5. To Crush Broken Christians into Depression

Satan aims to crush broken Christians until they are depressed into uselessness. Paul tells about an instance of church discipline at Corinth in which the offending party repented. Paul counsels in 2 Corinthians 2:7, "So you should turn to forgive and comfort him, or he may be overwhelmed by excessive sorrow. So I beg you reaffirm your love for him." The burdens of life are so great at times that someone's grudge against us can be the straw that breaks the camel's back. You can destroy a person by holding a grudge against them—the very work of Satan from the time of Cain and Abel.

6. To Help You Destroy Yourself

Finally, by holding a grudge Satan will help you destroy yourself. Satan always throws away his tools in the end. He promises the moon and delivers misery. When the unforgiving servant was thrown into jail, Jesus said to his disciples, "So also my heavenly Father will do to you, if you do not forgive your brother from your heart."

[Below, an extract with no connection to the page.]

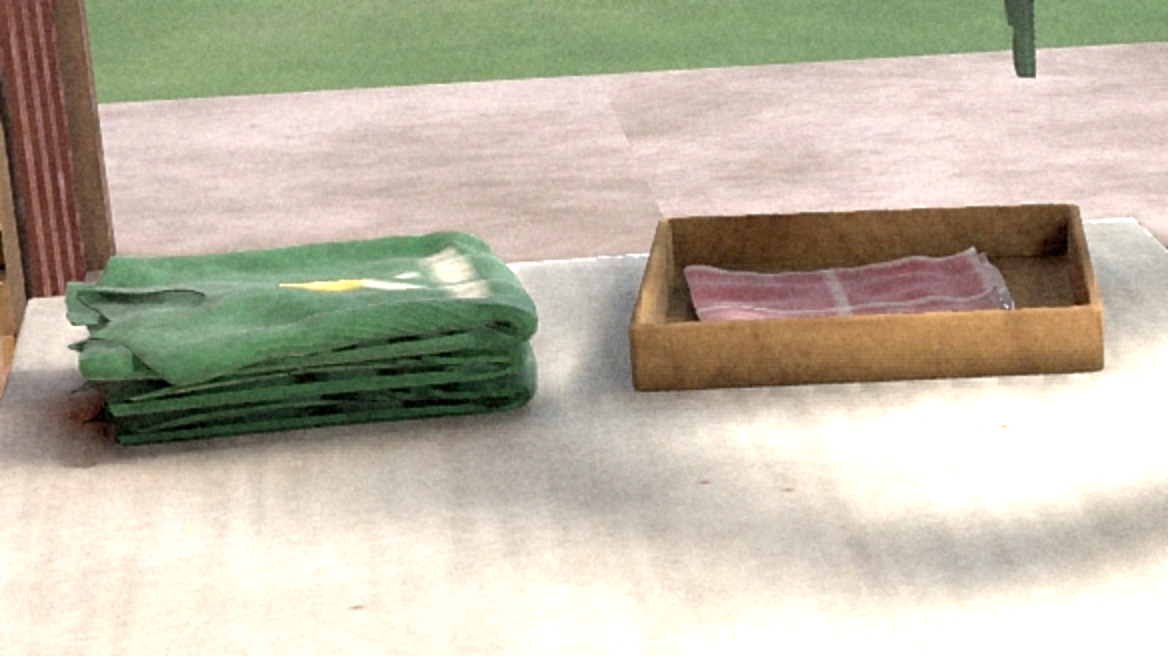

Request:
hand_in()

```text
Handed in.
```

Forgive from Your Heart—Put On the New Nature

Which brings us back to where we started—"from your heart," from your new nature, the purified spring, the good tree. The only way to get victory over anger is to put off the old nature corrupted by desires of deceit—Satan's deceit, and to put on the new nature, by acting according to the truth:

  1. the truth that none of us is so exalted that we can justify holding a grudge,
  2. the truth that vengeance belongs to God, he will settle all accounts;
  3. the truth that the cross of Christ is the wisdom and power of God, not foolishness;
  4. the truth that the unity of the church is precious beyond words;
  5. and the truth that it is possible by holding a grudge to commit spiritual murder and suicide simultaneously.

The Son of God came into the world to destroy the works of the devil. Let's resist the devil this Christmas with all the power of God by putting on the new nature Christ came to create.